The problems with the proposed transit accessibility standard under the AODA go far beyond the issue of announcing bus stops. This is not a situation where the McGuinty Government can simply patch up this one small part of that standard, and leave the rest of its similarly seriously inadequate provisions regarding all other disabilities in place. To see what’s wrong with that proposed standard, visit: http://www.www.aodaalliance.org/2007-ontario-election/please-tell-the-ontario-government-whether-you-support-the-aoda-alliances-brief-on-the-proposed-transportation-accessibility-standard/
The Ontario Human Rights Commission condemned the McGuinty Government’s proposed transit accessibility standard as falling well short of the Ontario Human Rights Code’s requirements. For more details, visit: http://www.www.aodaalliance.org/whats-new/newsub2011/human-rights-commission-slams-mcguinty-governments-weak-proposed-transportation-accessibility-standard-for-falling-well-below-human-rights-code-requirements/
Third, this case points out the hardships which the McGuinty Government’s forthcoming privatization of human rights enforcement will inflict on all discrimination victims in Ontario. After June 30, 2008, if a blind person wants to bring the same case against their local municipal transit authority and to get an individual remedy, they will have to investigate it themselves, and find a lawyer to prosecute it. If the Human Rights Commission decides to bring its own case without an individual discrimination victim, it will have less power to do so than in the past. The Human Rights Commission will have no role in enforcing individual remedies.
To its credit, the Human Rights Commission has written to all Ontario transit providers, to find out what they are doing to comply with this recent transit ruling. However, the Commission must unequivocally commit to use its powers that still exist to bring a public interest case against each transit provider that doesn’t promptly and effectively comply with the law. Below see the Human Rights Commission’s letter to all Ontario transit authorities about this.

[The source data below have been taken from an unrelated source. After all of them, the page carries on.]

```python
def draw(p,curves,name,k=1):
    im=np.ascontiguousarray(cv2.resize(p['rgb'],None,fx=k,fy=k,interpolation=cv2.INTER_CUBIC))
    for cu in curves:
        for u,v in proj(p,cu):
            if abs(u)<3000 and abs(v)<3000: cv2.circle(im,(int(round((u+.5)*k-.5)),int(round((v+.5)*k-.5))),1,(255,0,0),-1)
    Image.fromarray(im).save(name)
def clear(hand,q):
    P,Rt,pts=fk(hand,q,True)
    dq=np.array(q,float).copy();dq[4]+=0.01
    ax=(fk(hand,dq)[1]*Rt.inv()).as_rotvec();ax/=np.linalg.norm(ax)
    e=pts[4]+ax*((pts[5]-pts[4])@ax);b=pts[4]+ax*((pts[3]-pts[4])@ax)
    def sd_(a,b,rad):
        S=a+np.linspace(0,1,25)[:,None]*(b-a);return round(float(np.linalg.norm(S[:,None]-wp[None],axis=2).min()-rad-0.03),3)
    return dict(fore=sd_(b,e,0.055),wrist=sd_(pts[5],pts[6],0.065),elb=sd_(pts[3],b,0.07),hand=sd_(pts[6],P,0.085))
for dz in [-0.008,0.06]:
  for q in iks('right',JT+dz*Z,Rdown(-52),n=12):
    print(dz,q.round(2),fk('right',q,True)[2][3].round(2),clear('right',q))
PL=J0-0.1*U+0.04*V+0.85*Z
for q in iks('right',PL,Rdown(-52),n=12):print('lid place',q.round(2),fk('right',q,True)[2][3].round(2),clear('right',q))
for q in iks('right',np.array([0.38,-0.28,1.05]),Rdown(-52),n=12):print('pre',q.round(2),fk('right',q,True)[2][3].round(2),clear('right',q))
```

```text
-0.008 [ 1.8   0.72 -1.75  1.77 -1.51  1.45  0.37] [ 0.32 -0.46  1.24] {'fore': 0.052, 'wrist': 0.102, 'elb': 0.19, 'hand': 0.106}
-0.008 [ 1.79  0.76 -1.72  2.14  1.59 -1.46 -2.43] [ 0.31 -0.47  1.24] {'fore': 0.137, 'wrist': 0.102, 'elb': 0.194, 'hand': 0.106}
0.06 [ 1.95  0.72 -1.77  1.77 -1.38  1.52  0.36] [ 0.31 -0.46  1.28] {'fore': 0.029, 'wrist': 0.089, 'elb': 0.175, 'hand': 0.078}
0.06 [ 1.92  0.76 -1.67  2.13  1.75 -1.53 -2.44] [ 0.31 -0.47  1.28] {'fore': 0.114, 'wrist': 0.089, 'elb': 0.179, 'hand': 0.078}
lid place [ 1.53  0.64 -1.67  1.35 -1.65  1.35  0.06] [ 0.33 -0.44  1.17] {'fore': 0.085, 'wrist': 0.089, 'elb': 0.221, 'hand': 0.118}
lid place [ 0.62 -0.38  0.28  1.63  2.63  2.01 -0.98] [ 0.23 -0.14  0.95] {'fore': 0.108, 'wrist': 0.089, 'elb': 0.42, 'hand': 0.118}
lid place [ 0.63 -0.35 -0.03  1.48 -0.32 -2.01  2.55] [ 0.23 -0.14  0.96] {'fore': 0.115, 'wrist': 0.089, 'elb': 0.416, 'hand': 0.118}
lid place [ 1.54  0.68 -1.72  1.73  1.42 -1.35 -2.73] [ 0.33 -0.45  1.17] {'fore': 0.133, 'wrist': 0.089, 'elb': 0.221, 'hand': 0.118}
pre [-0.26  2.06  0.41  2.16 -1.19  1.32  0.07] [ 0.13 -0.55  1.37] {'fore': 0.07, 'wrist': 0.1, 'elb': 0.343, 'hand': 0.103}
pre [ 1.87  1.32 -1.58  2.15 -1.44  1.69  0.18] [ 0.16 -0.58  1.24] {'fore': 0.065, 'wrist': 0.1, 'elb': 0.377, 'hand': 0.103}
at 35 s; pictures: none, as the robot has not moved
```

Finally, this case is a shocking illustration of what lengths a large government agency will go to, in order to fight against providing full and proper accessibility. In a November 22, 2007 guest column in the Toronto Star, David Lepofsky revealed that TTC had spent the extraordinary sum of $450,000 of tax-payers’ money on private lawyers to oppose his earlier case (to get all subway stops reliably announced) and his later case (to get all bus and streetcar stops announced) See the text of that column, below.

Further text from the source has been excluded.